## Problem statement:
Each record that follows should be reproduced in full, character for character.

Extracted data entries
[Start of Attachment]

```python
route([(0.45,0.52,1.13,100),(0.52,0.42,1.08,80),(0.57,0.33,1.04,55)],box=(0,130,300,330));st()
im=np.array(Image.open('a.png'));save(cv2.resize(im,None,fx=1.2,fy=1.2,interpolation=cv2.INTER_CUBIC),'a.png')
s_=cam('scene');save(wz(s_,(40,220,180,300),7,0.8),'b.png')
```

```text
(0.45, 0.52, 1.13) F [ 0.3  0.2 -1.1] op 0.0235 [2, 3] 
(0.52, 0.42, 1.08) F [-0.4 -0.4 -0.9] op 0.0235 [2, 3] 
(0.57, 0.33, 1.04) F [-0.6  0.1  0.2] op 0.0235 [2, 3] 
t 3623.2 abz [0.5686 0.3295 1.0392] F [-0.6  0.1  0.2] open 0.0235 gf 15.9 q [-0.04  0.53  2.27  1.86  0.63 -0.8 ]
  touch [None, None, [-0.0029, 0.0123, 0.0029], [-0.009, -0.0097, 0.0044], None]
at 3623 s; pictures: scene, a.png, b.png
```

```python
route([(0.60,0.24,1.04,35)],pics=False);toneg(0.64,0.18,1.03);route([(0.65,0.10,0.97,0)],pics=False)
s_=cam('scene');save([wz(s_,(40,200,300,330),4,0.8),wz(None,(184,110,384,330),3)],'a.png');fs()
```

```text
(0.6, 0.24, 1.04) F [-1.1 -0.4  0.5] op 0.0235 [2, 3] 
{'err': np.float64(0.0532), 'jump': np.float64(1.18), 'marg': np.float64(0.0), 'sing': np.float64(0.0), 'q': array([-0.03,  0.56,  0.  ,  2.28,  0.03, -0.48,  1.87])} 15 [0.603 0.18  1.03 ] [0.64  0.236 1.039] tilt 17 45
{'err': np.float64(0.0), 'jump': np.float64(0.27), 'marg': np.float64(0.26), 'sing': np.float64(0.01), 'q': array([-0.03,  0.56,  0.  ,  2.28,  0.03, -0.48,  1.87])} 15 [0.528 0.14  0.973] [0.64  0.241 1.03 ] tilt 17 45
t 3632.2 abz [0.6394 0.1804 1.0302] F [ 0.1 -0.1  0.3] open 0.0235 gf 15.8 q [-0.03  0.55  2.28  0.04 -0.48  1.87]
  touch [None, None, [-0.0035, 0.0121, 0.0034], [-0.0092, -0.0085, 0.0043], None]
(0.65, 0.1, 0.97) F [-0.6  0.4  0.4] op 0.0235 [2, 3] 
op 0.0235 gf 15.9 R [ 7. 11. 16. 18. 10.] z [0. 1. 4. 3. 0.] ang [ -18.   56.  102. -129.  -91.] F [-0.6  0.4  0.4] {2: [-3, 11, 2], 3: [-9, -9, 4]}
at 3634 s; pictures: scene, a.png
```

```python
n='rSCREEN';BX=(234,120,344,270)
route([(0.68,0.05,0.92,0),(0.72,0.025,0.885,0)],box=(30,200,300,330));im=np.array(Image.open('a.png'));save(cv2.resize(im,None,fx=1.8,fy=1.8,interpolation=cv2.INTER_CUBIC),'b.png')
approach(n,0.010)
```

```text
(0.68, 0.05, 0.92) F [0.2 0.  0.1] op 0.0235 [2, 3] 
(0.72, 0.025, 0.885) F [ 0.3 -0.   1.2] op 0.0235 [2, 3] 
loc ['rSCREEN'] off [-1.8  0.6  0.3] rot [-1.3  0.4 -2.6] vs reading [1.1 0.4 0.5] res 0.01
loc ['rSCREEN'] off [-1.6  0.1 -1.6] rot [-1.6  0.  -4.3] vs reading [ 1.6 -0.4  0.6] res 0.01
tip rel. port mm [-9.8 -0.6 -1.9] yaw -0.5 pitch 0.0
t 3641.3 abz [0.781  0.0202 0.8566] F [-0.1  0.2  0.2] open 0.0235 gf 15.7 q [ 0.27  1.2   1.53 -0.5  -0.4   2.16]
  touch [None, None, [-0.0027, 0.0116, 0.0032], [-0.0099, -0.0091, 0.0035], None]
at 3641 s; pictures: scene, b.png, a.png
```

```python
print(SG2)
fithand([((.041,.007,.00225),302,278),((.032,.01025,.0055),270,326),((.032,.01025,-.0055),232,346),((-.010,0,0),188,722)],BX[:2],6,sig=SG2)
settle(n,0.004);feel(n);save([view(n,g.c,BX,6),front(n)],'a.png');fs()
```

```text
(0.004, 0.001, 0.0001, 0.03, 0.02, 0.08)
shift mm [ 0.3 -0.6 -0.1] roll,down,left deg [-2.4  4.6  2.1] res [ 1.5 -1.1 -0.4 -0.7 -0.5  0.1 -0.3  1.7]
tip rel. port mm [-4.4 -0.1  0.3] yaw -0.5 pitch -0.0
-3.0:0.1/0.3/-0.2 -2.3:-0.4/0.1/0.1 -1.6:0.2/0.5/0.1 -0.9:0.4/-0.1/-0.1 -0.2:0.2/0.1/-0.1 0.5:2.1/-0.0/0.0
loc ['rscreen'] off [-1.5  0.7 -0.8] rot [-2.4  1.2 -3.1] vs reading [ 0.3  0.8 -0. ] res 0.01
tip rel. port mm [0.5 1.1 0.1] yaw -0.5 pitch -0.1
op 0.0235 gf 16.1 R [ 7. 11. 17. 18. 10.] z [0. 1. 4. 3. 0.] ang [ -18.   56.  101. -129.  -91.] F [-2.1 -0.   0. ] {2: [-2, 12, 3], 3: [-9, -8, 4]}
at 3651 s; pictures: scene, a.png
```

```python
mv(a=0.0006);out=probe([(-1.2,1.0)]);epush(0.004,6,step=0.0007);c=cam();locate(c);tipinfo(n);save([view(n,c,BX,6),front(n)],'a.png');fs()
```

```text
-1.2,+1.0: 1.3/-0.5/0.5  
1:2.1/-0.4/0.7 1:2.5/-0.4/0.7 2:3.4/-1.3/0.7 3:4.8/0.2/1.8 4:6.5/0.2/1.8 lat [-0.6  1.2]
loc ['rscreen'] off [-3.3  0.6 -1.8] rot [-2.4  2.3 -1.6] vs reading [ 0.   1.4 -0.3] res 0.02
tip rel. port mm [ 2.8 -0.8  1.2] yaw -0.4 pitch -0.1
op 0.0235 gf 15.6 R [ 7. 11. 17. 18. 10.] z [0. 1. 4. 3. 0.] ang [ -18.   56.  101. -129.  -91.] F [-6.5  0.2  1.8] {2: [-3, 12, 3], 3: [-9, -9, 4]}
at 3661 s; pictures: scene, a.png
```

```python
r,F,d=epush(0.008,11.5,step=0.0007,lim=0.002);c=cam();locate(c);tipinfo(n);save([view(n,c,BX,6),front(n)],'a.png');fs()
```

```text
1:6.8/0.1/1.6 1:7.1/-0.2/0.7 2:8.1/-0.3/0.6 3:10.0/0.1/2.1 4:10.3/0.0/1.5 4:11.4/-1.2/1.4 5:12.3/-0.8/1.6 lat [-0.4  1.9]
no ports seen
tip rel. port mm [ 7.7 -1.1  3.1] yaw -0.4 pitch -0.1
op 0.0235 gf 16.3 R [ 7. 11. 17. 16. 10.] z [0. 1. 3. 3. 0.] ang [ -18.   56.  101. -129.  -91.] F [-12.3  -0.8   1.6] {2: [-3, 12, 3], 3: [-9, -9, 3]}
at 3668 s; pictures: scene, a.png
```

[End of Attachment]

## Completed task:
```python
route([(0.45,0.52,1.13,100),(0.52,0.42,1.08,80),(0.57,0.33,1.04,55)],box=(0,130,300,330));st()
im=np.array(Image.open('a.png'));save(cv2.resize(im,None,fx=1.2,fy=1.2,interpolation=cv2.INTER_CUBIC),'a.png')
s_=cam('scene');save(wz(s_,(40,220,180,300),7,0.8),'b.png')
```

```text
(0.45, 0.52, 1.13) F [ 0.3  0.2 -1.1] op 0.0235 [2, 3] 
(0.52, 0.42, 1.08) F [-0.4 -0.4 -0.9] op 0.0235 [2, 3] 
(0.57, 0.33, 1.04) F [-0.6  0.1  0.2] op 0.0235 [2, 3] 
t 3623.2 abz [0.5686 0.3295 1.0392] F [-0.6  0.1  0.2] open 0.0235 gf 15.9 q [-0.04  0.53  2.27  1.86  0.63 -0.8 ]
  touch [None, None, [-0.0029, 0.0123, 0.0029], [-0.009, -0.0097, 0.0044], None]
at 3623 s; pictures: scene, a.png, b.png
```

```python
route([(0.60,0.24,1.04,35)],pics=False);toneg(0.64,0.18,1.03);route([(0.65,0.10,0.97,0)],pics=False)
s_=cam('scene');save([wz(s_,(40,200,300,330),4,0.8),wz(None,(184,110,384,330),3)],'a.png');fs()
```

```text
(0.6, 0.24, 1.04) F [-1.1 -0.4  0.5] op 0.0235 [2, 3] 
{'err': np.float64(0.0532), 'jump': np.float64(1.18), 'marg': np.float64(0.0), 'sing': np.float64(0.0), 'q': array([-0.03,  0.56,  0.  ,  2.28,  0.03, -0.48,  1.87])} 15 [0.603 0.18  1.03 ] [0.64  0.236 1.039] tilt 17 45
{'err': np.float64(0.0), 'jump': np.float64(0.27), 'marg': np.float64(0.26), 'sing': np.float64(0.01), 'q': array([-0.03,  0.56,  0.  ,  2.28,  0.03, -0.48,  1.87])} 15 [0.528 0.14  0.973] [0.64  0.241 1.03 ] tilt 17 45
t 3632.2 abz [0.6394 0.1804 1.0302] F [ 0.1 -0.1  0.3] open 0.0235 gf 15.8 q [-0.03  0.55  2.28  0.04 -0.48  1.87]
  touch [None, None, [-0.0035, 0.0121, 0.0034], [-0.0092, -0.0085, 0.0043], None]
(0.65, 0.1, 0.97) F [-0.6  0.4  0.4] op 0.0235 [2, 3] 
op 0.0235 gf 15.9 R [ 7. 11. 16. 18. 10.] z [0. 1. 4. 3. 0.] ang [ -18.   56.  102. -129.  -91.] F [-0.6  0.4  0.4] {2: [-3, 11, 2], 3: [-9, -9, 4]}
at 3634 s; pictures: scene, a.png
```

```python
n='rSCREEN';BX=(234,120,344,270)
route([(0.68,0.05,0.92,0),(0.72,0.025,0.885,0)],box=(30,200,300,330));im=np.array(Image.open('a.png'));save(cv2.resize(im,None,fx=1.8,fy=1.8,interpolation=cv2.INTER_CUBIC),'b.png')
approach(n,0.010)
```

```text
(0.68, 0.05, 0.92) F [0.2 0.  0.1] op 0.0235 [2, 3] 
(0.72, 0.025, 0.885) F [ 0.3 -0.   1.2] op 0.0235 [2, 3] 
loc ['rSCREEN'] off [-1.8  0.6  0.3] rot [-1.3  0.4 -2.6] vs reading [1.1 0.4 0.5] res 0.01
loc ['rSCREEN'] off [-1.6  0.1 -1.6] rot [-1.6  0.  -4.3] vs reading [ 1.6 -0.4  0.6] res 0.01
tip rel. port mm [-9.8 -0.6 -1.9] yaw -0.5 pitch 0.0
t 3641.3 abz [0.781  0.0202 0.8566] F [-0.1  0.2  0.2] open 0.0235 gf 15.7 q [ 0.27  1.2   1.53 -0.5  -0.4   2.16]
  touch [None, None, [-0.0027, 0.0116, 0.0032], [-0.0099, -0.0091, 0.0035], None]
at 3641 s; pictures: scene, b.png, a.png
```

```python
print(SG2)
fithand([((.041,.007,.00225),302,278),((.032,.01025,.0055),270,326),((.032,.01025,-.0055),232,346),((-.010,0,0),188,722)],BX[:2],6,sig=SG2)
settle(n,0.004);feel(n);save([view(n,g.c,BX,6),front(n)],'a.png');fs()
```

```text
(0.004, 0.001, 0.0001, 0.03, 0.02, 0.08)
shift mm [ 0.3 -0.6 -0.1] roll,down,left deg [-2.4  4.6  2.1] res [ 1.5 -1.1 -0.4 -0.7 -0.5  0.1 -0.3  1.7]
tip rel. port mm [-4.4 -0.1  0.3] yaw -0.5 pitch -0.0
-3.0:0.1/0.3/-0.2 -2.3:-0.4/0.1/0.1 -1.6:0.2/0.5/0.1 -0.9:0.4/-0.1/-0.1 -0.2:0.2/0.1/-0.1 0.5:2.1/-0.0/0.0
loc ['rscreen'] off [-1.5  0.7 -0.8] rot [-2.4  1.2 -3.1] vs reading [ 0.3  0.8 -0. ] res 0.01
tip rel. port mm [0.5 1.1 0.1] yaw -0.5 pitch -0.1
op 0.0235 gf 16.1 R [ 7. 11. 17. 18. 10.] z [0. 1. 4. 3. 0.] ang [ -18.   56.  101. -129.  -91.] F [-2.1 -0.   0. ] {2: [-2, 12, 3], 3: [-9, -8, 4]}
at 3651 s; pictures: scene, a.png
```

```python
mv(a=0.0006);out=probe([(-1.2,1.0)]);epush(0.004,6,step=0.0007);c=cam();locate(c);tipinfo(n);save([view(n,c,BX,6),front(n)],'a.png');fs()
```

```text
-1.2,+1.0: 1.3/-0.5/0.5  
1:2.1/-0.4/0.7 1:2.5/-0.4/0.7 2:3.4/-1.3/0.7 3:4.8/0.2/1.8 4:6.5/0.2/1.8 lat [-0.6  1.2]
loc ['rscreen'] off [-3.3  0.6 -1.8] rot [-2.4  2.3 -1.6] vs reading [ 0.   1.4 -0.3] res 0.02
tip rel. port mm [ 2.8 -0.8  1.2] yaw -0.4 pitch -0.1
op 0.0235 gf 15.6 R [ 7. 11. 17. 18. 10.] z [0. 1. 4. 3. 0.] ang [ -18.   56.  101. -129.  -91.] F [-6.5  0.2  1.8] {2: [-3, 12, 3], 3: [-9, -9, 4]}
at 3661 s; pictures: scene, a.png
```

```python
r,F,d=epush(0.008,11.5,step=0.0007,lim=0.002);c=cam();locate(c);tipinfo(n);save([view(n,c,BX,6),front(n)],'a.png');fs()
```

```text
1:6.8/0.1/1.6 1:7.1/-0.2/0.7 2:8.1/-0.3/0.6 3:10.0/0.1/2.1 4:10.3/0.0/1.5 4:11.4/-1.2/1.4 5:12.3/-0.8/1.6 lat [-0.4  1.9]
no ports seen
tip rel. port mm [ 7.7 -1.1  3.1] yaw -0.4 pitch -0.1
op 0.0235 gf 16.3 R [ 7. 11. 17. 16. 10.] z [0. 1. 3. 3. 0.] ang [ -18.   56.  101. -129.  -91.] F [-12.3  -0.8   1.6] {2: [-3, 12, 3], 3: [-9, -9, 3]}
at 3668 s; pictures: scene, a.png
```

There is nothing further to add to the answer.